Могильщики достали гроб из «Форда Зефир» и опустили его в могилу с помощью шкивов и скрепленных заклепками старых брезентовых ремней. Глядя на то, как они работают, я подумала, что с мамой, по крайней мере, не случится того, что произошло с моей бабушкой Консуэло. Когда она умерла, я была совсем маленькой, но похороны я помню до сих пор. Это было в Окумаре. День был жаркий — куда более жаркий, чем сегодня, к тому же жара усугублялась соленой влажностью от близкого моря. Язык у меня жгло от гуарапо, который мои тетки заставляли меня пить в промежутках между положенными молитвами, и я боялась, как бы мне снова не отключиться. Могильщики опускали в яму бабушкин гроб с помощью двух разлохмаченных канатов. В какой-то момент гроб вдруг поехал в сторону, ударился о стенку ямы и открылся, словно фисташковый орех. От толчка бабушкин окоченевший труп ударился о стеклянное окно в крышке, и приехавшие на похороны родственники и знакомые, прервав молитву, дружно вскрикнули. Двое могильщиков помоложе попытались поправить тело и закрыть гроб, но это оказалось не так-то легко. Мои тетки бегали вокруг могилы кругами, хватались за голову и визгливо молились верховным святым католической церкви — святому Павлу, святому Петру, а также Непорочной Деве, Владычице Ангелов, Царице Патриархов, Исполнению Пророков, Царице Апостолов, Царице Мучеников и Исповедников, Покровительнице Дев и прочая и прочая. В общем, Пресвятая Богородица, моли Бога о нас…
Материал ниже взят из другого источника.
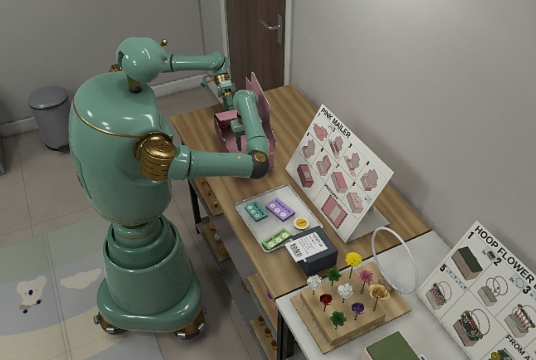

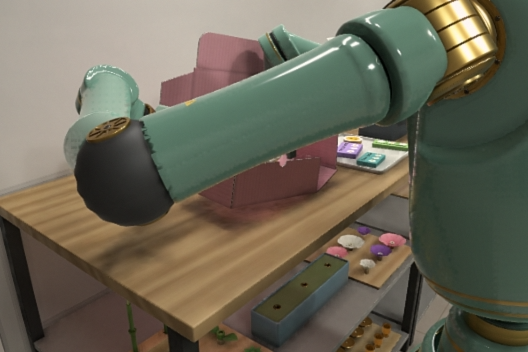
Моя бабка, суховатая и суровая женщина, в изножье могилы которой какой-то шутник несколько месяцев спустя посадил острый перец чили, умерла в своей постели, громко взывая к восьми своим давно скончавшимся сестрам — к восьми старым женщинам, облаченным в черное с ног до головы. Бабушка отчетливо различала их силуэты за тонкой москитной сеткой, под пологом которой она лежала. Так рассказывала мне мама, которая в отличие от бабки в свои последние минуты не видела никаких родственников, которыми она могла бы руководить со своего трона из подушек и плевательниц. У мамы была только я.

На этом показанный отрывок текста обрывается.